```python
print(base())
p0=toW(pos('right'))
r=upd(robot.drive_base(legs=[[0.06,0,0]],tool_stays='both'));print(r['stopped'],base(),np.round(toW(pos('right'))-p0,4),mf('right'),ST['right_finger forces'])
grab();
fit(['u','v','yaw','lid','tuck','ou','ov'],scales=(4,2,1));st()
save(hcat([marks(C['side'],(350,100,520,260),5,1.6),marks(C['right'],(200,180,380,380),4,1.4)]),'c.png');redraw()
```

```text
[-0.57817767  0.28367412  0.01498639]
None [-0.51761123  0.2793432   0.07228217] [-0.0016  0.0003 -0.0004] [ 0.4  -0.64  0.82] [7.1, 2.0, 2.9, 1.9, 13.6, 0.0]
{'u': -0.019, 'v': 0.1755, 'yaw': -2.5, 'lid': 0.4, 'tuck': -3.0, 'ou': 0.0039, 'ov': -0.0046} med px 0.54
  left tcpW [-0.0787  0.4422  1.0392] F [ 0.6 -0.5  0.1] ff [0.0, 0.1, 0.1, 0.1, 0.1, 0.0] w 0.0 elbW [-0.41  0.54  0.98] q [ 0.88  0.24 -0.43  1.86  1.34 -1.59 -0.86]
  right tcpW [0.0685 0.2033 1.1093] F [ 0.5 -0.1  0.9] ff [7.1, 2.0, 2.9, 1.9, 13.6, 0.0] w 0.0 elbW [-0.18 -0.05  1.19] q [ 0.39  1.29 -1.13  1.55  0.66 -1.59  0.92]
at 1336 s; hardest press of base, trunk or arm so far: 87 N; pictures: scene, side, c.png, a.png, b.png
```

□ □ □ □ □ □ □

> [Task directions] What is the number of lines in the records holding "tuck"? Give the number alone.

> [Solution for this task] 2